We tend to think of brand ubiquity as a virtue, and we spend a lot of time and money to ensure that brand representation is consistent.  Sometimes we prove the adage that consistency is the hobgoblin of small minds.  This is painfully true when we move out of our own local markets to other countries.  Here’s one example.

In September 2000, McDonald’s introduced the McFalafel in the Egyptian market to tepid reviews.  Three years later, as anti-American sentiments began to crescendo in various Arab countries, local residents began boycotting American consumer packaged goods products like McDonald’s and Coca Cola.  To the surprise of many US-based analysts, a substantial amount of the activity around these boycotts was stimulated using SMS, email and WWW postings.  This despite relatively low PC/Internet penetration and literacy rates in many of these countries. 

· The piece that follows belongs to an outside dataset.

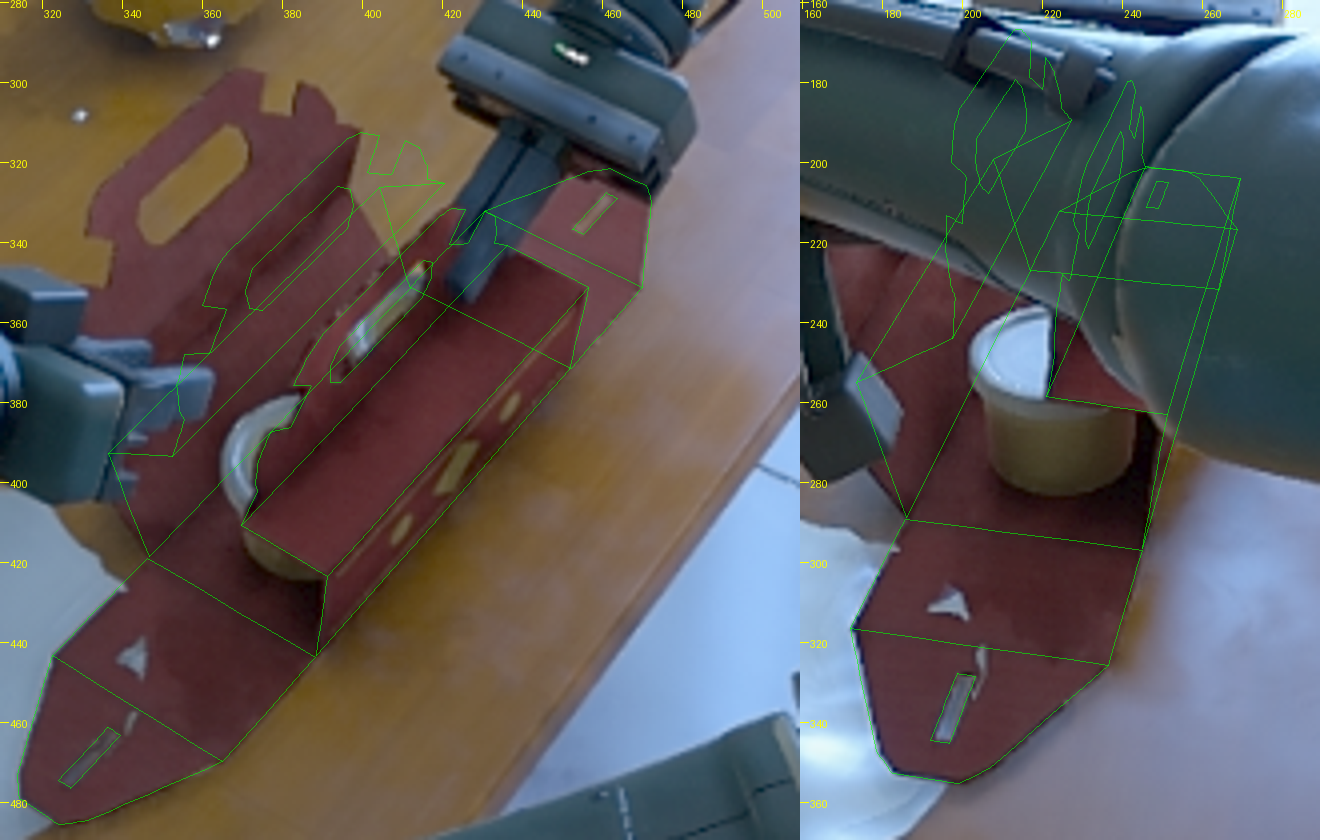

Last March I met with the leading Egyptian McDonald’s franchisee, a savvy businessman from Cairo.  He told me that he responded to the boycotts with a promotion to donate a portion of his profits on every purchase to a local children’s cancer hospital. His sales quickly rose above pre-boycott levels.  Not so for Coca-Cola and other American brands who continued to insist on marketing America and “American values” rather than American products.  They talk too much and they don’t listen.

These days there are many ways to listen.  You can use classic marketing techniques such as primary and secondary research.  And you can glean a lot from online buzz and blogs. Whatever you do, be sure that you’re putting yourself in the contexts of your customers and prospects.  Establish a system for testing, measuring and refining your messages and promotions.   Take advantage of our diverse and fragmented marketing environment.  Conduct small-scale, discretely structured programs which offer low-cost methods of actually observing consumer behavior and refining your offerings, media plans and creative accordingly. 

Most importantly, take your ideas and insights from a diverse and qualified array of sources, and not just from your boardroom.  After all, how else would you learn that one person’s McFelafel is another‘s Schweinshaxe?